I wasn't looking at the glasses, but at the people talking. I felt the glasses fold under my hands. My first thought was that the temple had simply folded in, but that couldn't be right... I looked down.
My glasses had broken in half, snapped cleanly at the center of the bridge.
Luckily, I really only need my glasses for reading, working on the computer, and driving. I can see just fine for anything else. (I can even read and work on the computer without them, but it gives me a bit of a headache.) I laughed over the strangeness of it, showed the pieces to Matt and Grampa, and didn't worry about it too much. I figured I'd repair them with crazy glue and/or tape when we got back to Gramma and Grampa's house - I'd look like the quintessential nerd, but it would do until I got back to Williamsburg and could make an appointment with an optometrist. (It's been two or three years since my last vision checkup anyway, so it was overdue.)

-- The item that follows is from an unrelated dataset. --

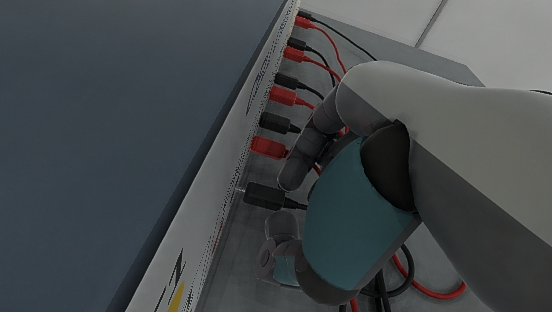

Grampa went one better: He soldered my glasses back together. It's not very pretty, but it's holding them together pretty well. I still called an optometrist yesterday, and they had room to squeeze me in yesterday afternoon.

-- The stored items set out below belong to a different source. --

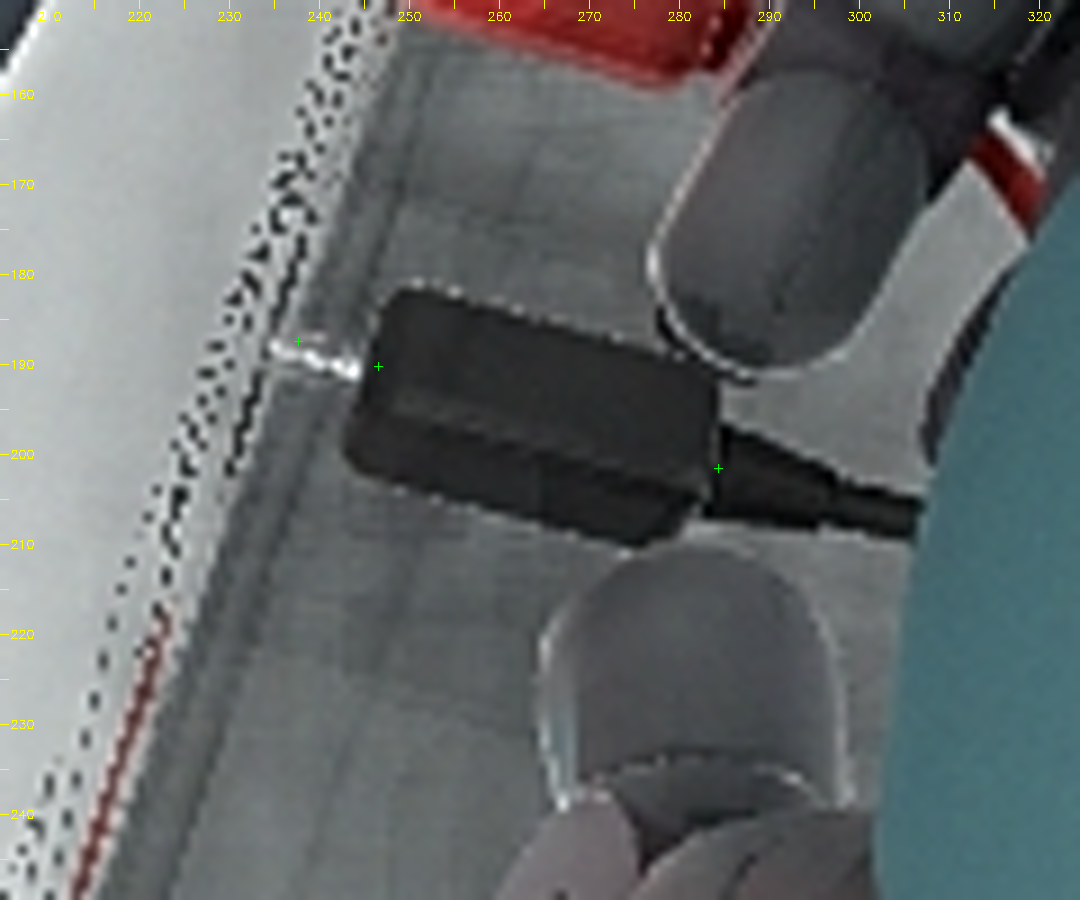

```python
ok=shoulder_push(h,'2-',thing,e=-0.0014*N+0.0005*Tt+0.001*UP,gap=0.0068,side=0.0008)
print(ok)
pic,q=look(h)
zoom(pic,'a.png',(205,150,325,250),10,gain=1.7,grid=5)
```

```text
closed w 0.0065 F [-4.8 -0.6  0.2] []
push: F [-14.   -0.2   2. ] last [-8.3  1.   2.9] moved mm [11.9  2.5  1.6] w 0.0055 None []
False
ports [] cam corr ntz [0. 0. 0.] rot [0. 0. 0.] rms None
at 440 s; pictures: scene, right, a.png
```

The machine that tests peripheral vision was kindof strange. I'd done one of these tests before, so I knew more or less what to expect, but this one talked to me as I punched the little clicker. Click... click... click... "You're doing fine." Click... click... click... click... "You're doing great!" Click... click... click... "Almost done." It said something about every twenty clicks, and I clicked almost a hundred times for each side.
(By the way, the doctor told me I have excellent peripheral vision.)

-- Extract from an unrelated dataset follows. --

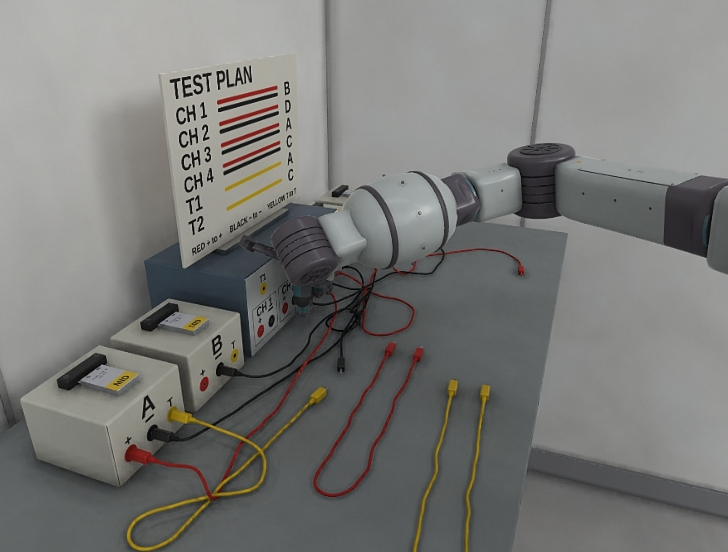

I'm an extremely low risk for whatever it is they check when they dialate your eyes, so he didn't dialate mine, which was fine with me. I hate those drops they use for that - it stings. He did put in some drops to numb my eyes, for the glaucoma test, and that about killed me. I hate having anything even near my eyes (I have to close my eyes to put my glasses on, and put drops in the corner of my eyes and let them wash over, rather than right into the eye) and the glaucoma test involves touching this little rod thing right to the iris of your eye. It didn't hurt (that's what the numbing drops are for) but he had to try about twelve times before he could get through my wince. I was right on the verge of full panic mode. My last eye doctor had a test that used a puff of air. That was physically less pleasant, but didn't invoke my eye fear. (Nope. No contacts for me.)
In any case, he implied that wearing my glasses all the time instead of just for reading and using the computer had made my vision worse, and told me my current glasses were actually a little too strong for far-sight activities like driving. The astigmatism in my left eye has gotten significantly worse, so he changed my prescription, and sent me out to talk to the people with the frames.
The lady sat me at a table while I was still rubbing the numbness in my eyes, and asked what I wanted. "Well," I told her, "I want something smaller and lighter than what I've currently got, I'm very interested in clip-on sunglasses, and I'm allergic to metals." I thought this would be a tall order.
"Oh, you're going to be easy!" she exclaimed, and went off to collect some frames for me to try.
She came back with about half a dozen titanium frames. I commented on the expense, and she nodded sympathetically, but explained that the clip-on sunglasses only come on wire frames, not plastic ones, and promised that the titanium wouldn't trigger my allergies or break nearly as easily as my current set did.
Well, okay. I'd hated painting fingernail polish on the metal parts of my glasses anyway. I narrowed down the bunch she brought me until I'd picked out the ones I thought looked the best. $309. Before lenses.
In the meantime, the lady behind the counter can't get my insurance company's automated system to recognize my social security number. I had to pay up front for everything, and then file a claim with my insurance company to get back whatever I can. (My insurance does cover glasses - a pair of frames every two years and a pair of lenses every year, up to $200, I think.) All I can say is, the insurance company had bloody well better pay up. They increased my premiums last month.
Word of the Day: leitmotiv - a dominant recurring theme; in music, a recurring phrase associated with a person or idea, esp. in Wagnerian drama.
Well, there you go. Eyes have been the leitmotiv of this journal since I started it, and now I've done an entire entry on my eyes. Hope you've enjoyed the redundancy. (By the way, in case you're wondering, I completely forgot to get any pictures to expand the Other Eyes page while I was on vacation. Every time I remembered it, it was an inconvenient time, and then I forgot again by the time it was convenient. Argh.)